Moving up length and time scales, cells in multicellular tissues are subject to a myriad of forces, including compressive, tensile, fluid shear stress, and hydrostatic pressure, each of which plays an intricate part in the shaping, development, and maintenance of the tissue. The importance of tissue mechanics in development is illustrated by the elegant studies reported in the article by Wirshing, which highlights the role of myosin actomyosin bundle formation and organization in spermathecal cells during ovulation (Wirshing and Cram, 2017). Wirshing and colleagues used four-dimensional confocal microscopy of live animals to observe changes to spermathecal actomyosin network organization during cell stretch and contraction. They concluded that myosin drives actomyosin bundle production and that myosin activity is tightly regulated during ovulation to produce an optimally organized actomyosin network in Caenorhabditis elegans spermathecae. Moving up the phyla, the article by Killion and colleagues summarizes work addressing the impact of mechanical loading on actin cytoskeletal organization and column formation in the postnatal growth plate (Killion et al., 2017). They created a mouse model in which a portion of the sciatic nerve from one hind limb was transected at postnatal day 8 to paralyze the limb, thereby preventing mechanical load through ambulation. Not only did loss of mechanical load reduce bone mineral density and growth but, in the absence of force, they observed significant alterations in collagen fiber architecture in the growth plate and perturbed organization of the actin cytoskeleton in the growth plate chondrocytes. Their studies underscored the importance of mechanical load and force on chondrocyte structure function in postnatal development.

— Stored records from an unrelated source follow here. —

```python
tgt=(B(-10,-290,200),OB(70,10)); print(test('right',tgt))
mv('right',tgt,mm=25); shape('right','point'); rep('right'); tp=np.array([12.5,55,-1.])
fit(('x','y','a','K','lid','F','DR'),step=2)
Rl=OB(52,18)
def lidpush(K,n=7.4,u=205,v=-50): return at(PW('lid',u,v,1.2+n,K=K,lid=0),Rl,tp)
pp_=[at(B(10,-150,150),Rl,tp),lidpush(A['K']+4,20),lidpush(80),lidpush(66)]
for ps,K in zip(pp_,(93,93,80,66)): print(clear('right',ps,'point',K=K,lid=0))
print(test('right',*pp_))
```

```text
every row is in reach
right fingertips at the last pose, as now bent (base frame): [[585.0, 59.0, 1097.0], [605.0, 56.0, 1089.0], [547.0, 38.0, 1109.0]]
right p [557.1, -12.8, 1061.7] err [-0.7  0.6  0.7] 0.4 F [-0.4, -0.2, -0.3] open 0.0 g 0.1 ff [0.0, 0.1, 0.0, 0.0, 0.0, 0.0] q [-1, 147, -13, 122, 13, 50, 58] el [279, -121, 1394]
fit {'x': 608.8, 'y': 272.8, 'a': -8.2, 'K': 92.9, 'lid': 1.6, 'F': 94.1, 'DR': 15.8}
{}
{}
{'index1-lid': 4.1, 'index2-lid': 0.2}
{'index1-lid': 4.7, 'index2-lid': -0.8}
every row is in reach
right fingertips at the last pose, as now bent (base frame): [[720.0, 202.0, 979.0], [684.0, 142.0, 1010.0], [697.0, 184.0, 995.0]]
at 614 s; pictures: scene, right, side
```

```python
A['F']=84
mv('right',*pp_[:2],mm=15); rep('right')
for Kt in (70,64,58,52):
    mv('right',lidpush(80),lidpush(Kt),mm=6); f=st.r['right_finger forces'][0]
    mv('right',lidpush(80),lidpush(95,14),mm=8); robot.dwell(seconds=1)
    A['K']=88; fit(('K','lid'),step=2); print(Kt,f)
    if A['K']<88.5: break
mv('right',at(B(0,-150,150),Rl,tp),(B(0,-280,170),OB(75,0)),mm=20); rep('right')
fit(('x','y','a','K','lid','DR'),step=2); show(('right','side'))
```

Consistent with a critical role for mechanics in tissue development and homeostasis, diseases such as atherosclerosis, arthritis, deafness, osteoporosis, and cancer, and a number of developmental disorders, including Kartagener’s syndrome and Hutchinson–Gilford progeria syndrome, commonly result from an abnormal physiological response to extrinsic (applied) or intrinsic (cell-generated) cues. Thus the physical basis for disease can be a product of either altered tensional homeostasis owing to, for example, altered cellular level or tissue-level forces and material properties, or the perturbed cellular response to mechanical stimuli. This concept formed the basis of the work described in the article by Happe and colleagues, who developed mechanically patterned neuromuscular junctions-in-a-dish to enable studies addressing the role of neuromuscular degeneration that leads to progressive motor neuron disease due to the intimate connection between motor neurons and muscle fibers (Happe et al., 2017). A major caveat of current in vitro approaches is the inability to sustain differentiated function of neuromuscular junction in culture. Happe and colleagues developed mechanically patterned extracellular matrices with alternating soft and stiff stripes that enhanced the differentiation, fusion and myotube formation required to support acetylcholine stimulation by cocultured motor neurons with a twitch duration and frequency that recapitulated mature muscle. This system will enable future studies aimed at elucidating disease pathology and identifying drug treatments.

In summary, this current special issue on mechanobiology highlights the breadth and scope of the studies being conducted in this area by members of the cell biology community. The work crosses length scales and encompasses single-cell and multicellular organisms with data underscoring how the basic molecular mechanisms are evolutionarily conserved. Clearly, there is much to be discovered in this exciting interface between the physical sciences and cell biology.